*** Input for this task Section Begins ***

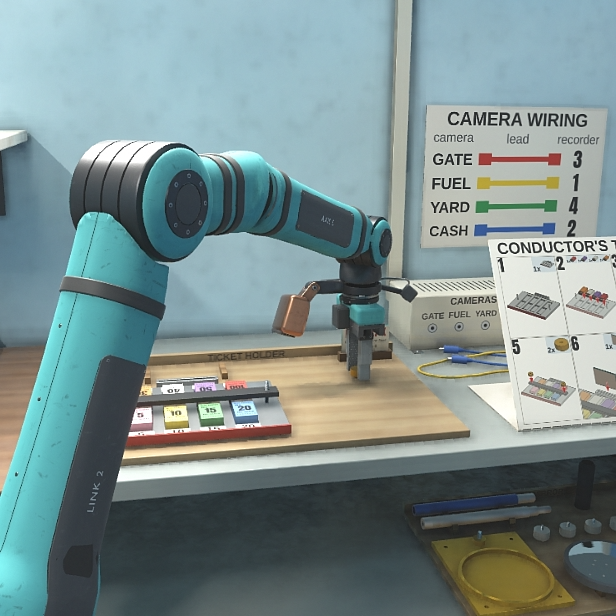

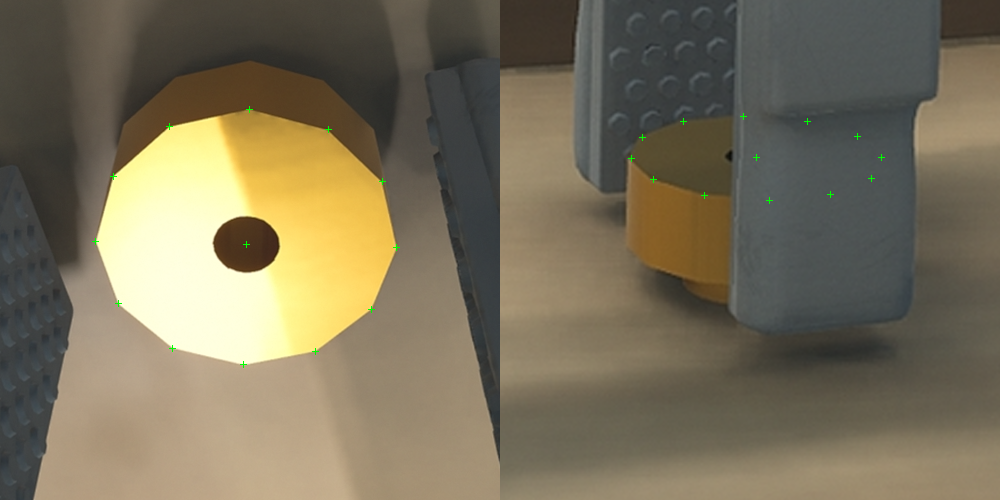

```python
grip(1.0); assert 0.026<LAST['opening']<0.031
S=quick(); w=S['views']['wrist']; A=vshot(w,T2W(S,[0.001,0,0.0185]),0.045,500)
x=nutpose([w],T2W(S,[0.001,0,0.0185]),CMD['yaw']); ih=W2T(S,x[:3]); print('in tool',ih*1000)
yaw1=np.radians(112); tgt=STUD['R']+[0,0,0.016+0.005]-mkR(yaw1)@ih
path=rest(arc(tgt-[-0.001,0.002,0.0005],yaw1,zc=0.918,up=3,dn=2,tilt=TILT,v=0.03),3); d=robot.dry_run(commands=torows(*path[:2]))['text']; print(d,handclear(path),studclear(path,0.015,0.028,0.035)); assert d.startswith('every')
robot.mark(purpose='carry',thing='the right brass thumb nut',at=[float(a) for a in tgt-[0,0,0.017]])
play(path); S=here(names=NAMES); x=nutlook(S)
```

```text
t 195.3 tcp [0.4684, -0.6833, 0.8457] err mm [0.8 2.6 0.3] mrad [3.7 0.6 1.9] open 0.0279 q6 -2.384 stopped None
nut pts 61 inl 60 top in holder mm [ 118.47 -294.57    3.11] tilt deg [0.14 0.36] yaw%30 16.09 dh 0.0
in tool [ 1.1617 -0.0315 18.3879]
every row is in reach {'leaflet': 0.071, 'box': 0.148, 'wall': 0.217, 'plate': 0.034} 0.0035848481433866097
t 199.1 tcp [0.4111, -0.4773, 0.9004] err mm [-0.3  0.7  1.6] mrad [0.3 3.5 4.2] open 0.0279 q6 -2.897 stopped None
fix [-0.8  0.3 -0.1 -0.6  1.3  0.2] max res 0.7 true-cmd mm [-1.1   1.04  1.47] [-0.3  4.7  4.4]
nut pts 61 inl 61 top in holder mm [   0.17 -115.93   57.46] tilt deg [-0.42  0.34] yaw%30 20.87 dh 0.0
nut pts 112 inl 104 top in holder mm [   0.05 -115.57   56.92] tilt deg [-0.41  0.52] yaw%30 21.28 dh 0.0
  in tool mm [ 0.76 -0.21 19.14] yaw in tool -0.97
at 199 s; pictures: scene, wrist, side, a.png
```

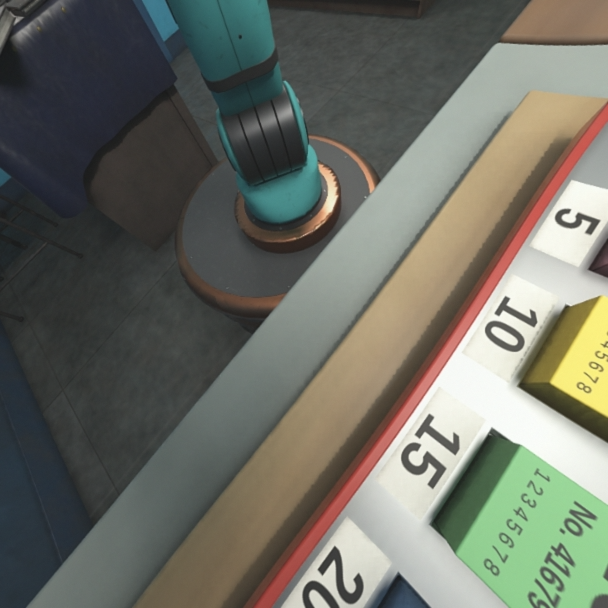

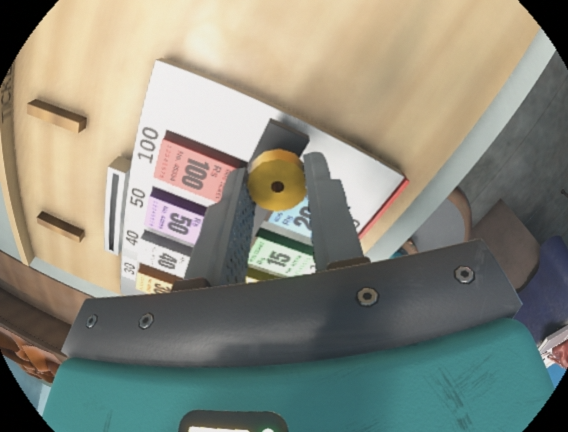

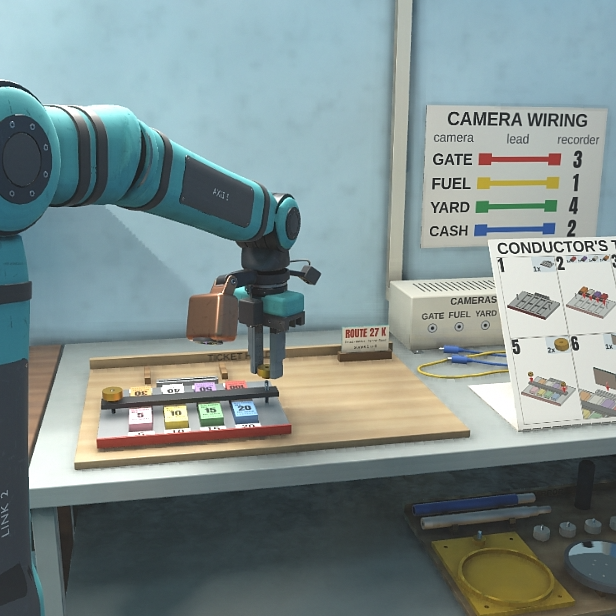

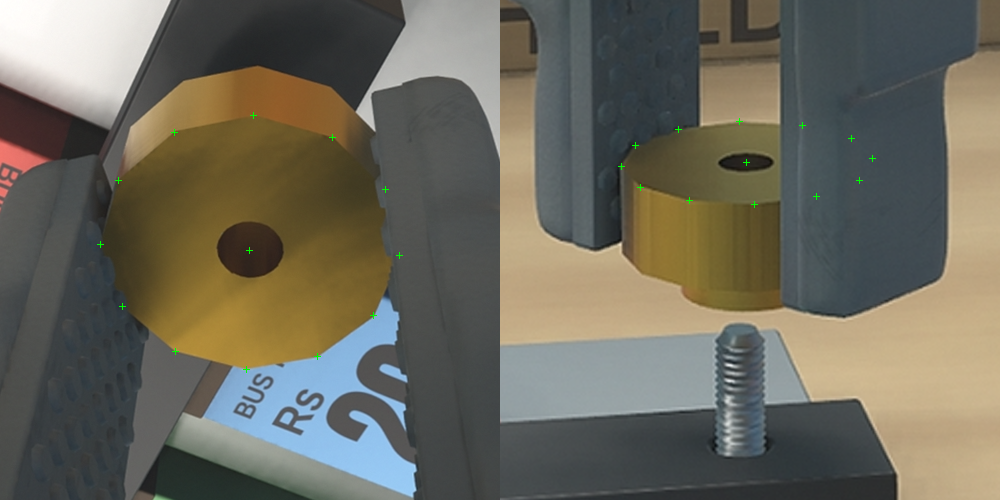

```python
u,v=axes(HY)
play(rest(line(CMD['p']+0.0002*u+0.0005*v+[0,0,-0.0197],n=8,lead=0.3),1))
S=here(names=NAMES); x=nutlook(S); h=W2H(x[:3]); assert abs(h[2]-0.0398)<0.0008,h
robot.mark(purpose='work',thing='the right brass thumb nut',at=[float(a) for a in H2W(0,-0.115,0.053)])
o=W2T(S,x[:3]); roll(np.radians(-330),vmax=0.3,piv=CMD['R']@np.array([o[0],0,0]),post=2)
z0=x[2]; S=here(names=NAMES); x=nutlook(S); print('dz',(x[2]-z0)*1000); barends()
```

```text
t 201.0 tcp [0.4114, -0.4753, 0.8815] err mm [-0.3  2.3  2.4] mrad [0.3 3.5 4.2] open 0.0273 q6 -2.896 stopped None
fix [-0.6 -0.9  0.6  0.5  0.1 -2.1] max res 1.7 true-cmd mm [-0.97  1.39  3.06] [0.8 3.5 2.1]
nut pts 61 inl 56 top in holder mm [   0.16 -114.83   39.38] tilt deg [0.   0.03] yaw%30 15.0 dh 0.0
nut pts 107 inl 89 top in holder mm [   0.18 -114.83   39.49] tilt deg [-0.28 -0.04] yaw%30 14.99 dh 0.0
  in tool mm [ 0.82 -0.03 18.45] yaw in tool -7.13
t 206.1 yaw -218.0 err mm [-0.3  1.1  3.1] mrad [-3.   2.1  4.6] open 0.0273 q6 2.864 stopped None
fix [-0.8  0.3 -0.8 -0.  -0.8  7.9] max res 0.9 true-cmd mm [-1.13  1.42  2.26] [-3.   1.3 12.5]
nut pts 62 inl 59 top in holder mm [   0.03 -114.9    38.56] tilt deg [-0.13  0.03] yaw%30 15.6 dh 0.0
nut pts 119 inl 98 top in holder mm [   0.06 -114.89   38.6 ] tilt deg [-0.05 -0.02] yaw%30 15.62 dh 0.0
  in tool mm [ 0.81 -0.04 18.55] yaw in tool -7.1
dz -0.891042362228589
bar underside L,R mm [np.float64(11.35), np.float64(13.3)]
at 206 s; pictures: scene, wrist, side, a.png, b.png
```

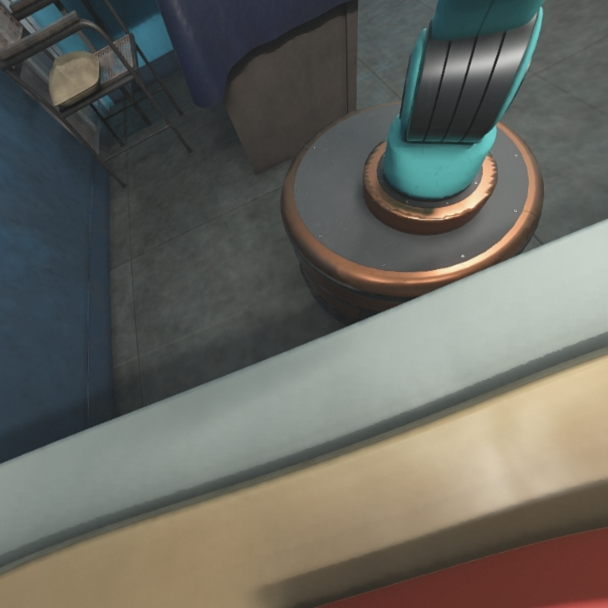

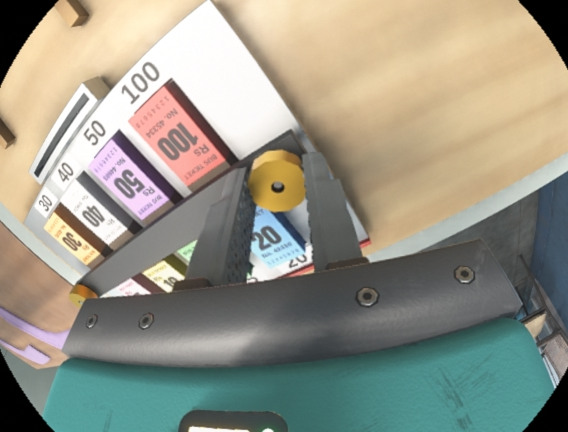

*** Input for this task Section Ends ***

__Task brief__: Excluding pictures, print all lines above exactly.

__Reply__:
```python
grip(1.0); assert 0.026<LAST['opening']<0.031
S=quick(); w=S['views']['wrist']; A=vshot(w,T2W(S,[0.001,0,0.0185]),0.045,500)
x=nutpose([w],T2W(S,[0.001,0,0.0185]),CMD['yaw']); ih=W2T(S,x[:3]); print('in tool',ih*1000)
yaw1=np.radians(112); tgt=STUD['R']+[0,0,0.016+0.005]-mkR(yaw1)@ih
path=rest(arc(tgt-[-0.001,0.002,0.0005],yaw1,zc=0.918,up=3,dn=2,tilt=TILT,v=0.03),3); d=robot.dry_run(commands=torows(*path[:2]))['text']; print(d,handclear(path),studclear(path,0.015,0.028,0.035)); assert d.startswith('every')
robot.mark(purpose='carry',thing='the right brass thumb nut',at=[float(a) for a in tgt-[0,0,0.017]])
play(path); S=here(names=NAMES); x=nutlook(S)
```

```text
t 195.3 tcp [0.4684, -0.6833, 0.8457] err mm [0.8 2.6 0.3] mrad [3.7 0.6 1.9] open 0.0279 q6 -2.384 stopped None
nut pts 61 inl 60 top in holder mm [ 118.47 -294.57    3.11] tilt deg [0.14 0.36] yaw%30 16.09 dh 0.0
in tool [ 1.1617 -0.0315 18.3879]
every row is in reach {'leaflet': 0.071, 'box': 0.148, 'wall': 0.217, 'plate': 0.034} 0.0035848481433866097
t 199.1 tcp [0.4111, -0.4773, 0.9004] err mm [-0.3  0.7  1.6] mrad [0.3 3.5 4.2] open 0.0279 q6 -2.897 stopped None
fix [-0.8  0.3 -0.1 -0.6  1.3  0.2] max res 0.7 true-cmd mm [-1.1   1.04  1.47] [-0.3  4.7  4.4]
nut pts 61 inl 61 top in holder mm [   0.17 -115.93   57.46] tilt deg [-0.42  0.34] yaw%30 20.87 dh 0.0
nut pts 112 inl 104 top in holder mm [   0.05 -115.57   56.92] tilt deg [-0.41  0.52] yaw%30 21.28 dh 0.0
  in tool mm [ 0.76 -0.21 19.14] yaw in tool -0.97
at 199 s; pictures: scene, wrist, side, a.png
```





```python
u,v=axes(HY)
play(rest(line(CMD['p']+0.0002*u+0.0005*v+[0,0,-0.0197],n=8,lead=0.3),1))
S=here(names=NAMES); x=nutlook(S); h=W2H(x[:3]); assert abs(h[2]-0.0398)<0.0008,h
robot.mark(purpose='work',thing='the right brass thumb nut',at=[float(a) for a in H2W(0,-0.115,0.053)])
o=W2T(S,x[:3]); roll(np.radians(-330),vmax=0.3,piv=CMD['R']@np.array([o[0],0,0]),post=2)
z0=x[2]; S=here(names=NAMES); x=nutlook(S); print('dz',(x[2]-z0)*1000); barends()
```

```text
t 201.0 tcp [0.4114, -0.4753, 0.8815] err mm [-0.3  2.3  2.4] mrad [0.3 3.5 4.2] open 0.0273 q6 -2.896 stopped None
fix [-0.6 -0.9  0.6  0.5  0.1 -2.1] max res 1.7 true-cmd mm [-0.97  1.39  3.06] [0.8 3.5 2.1]
nut pts 61 inl 56 top in holder mm [   0.16 -114.83   39.38] tilt deg [0.   0.03] yaw%30 15.0 dh 0.0
nut pts 107 inl 89 top in holder mm [   0.18 -114.83   39.49] tilt deg [-0.28 -0.04] yaw%30 14.99 dh 0.0
  in tool mm [ 0.82 -0.03 18.45] yaw in tool -7.13
t 206.1 yaw -218.0 err mm [-0.3  1.1  3.1] mrad [-3.   2.1  4.6] open 0.0273 q6 2.864 stopped None
fix [-0.8  0.3 -0.8 -0.  -0.8  7.9] max res 0.9 true-cmd mm [-1.13  1.42  2.26] [-3.   1.3 12.5]
nut pts 62 inl 59 top in holder mm [   0.03 -114.9    38.56] tilt deg [-0.13  0.03] yaw%30 15.6 dh 0.0
nut pts 119 inl 98 top in holder mm [   0.06 -114.89   38.6 ] tilt deg [-0.05 -0.02] yaw%30 15.62 dh 0.0
  in tool mm [ 0.81 -0.04 18.55] yaw in tool -7.1
dz -0.891042362228589
bar underside L,R mm [np.float64(11.35), np.float64(13.3)]
at 206 s; pictures: scene, wrist, side, a.png, b.png
```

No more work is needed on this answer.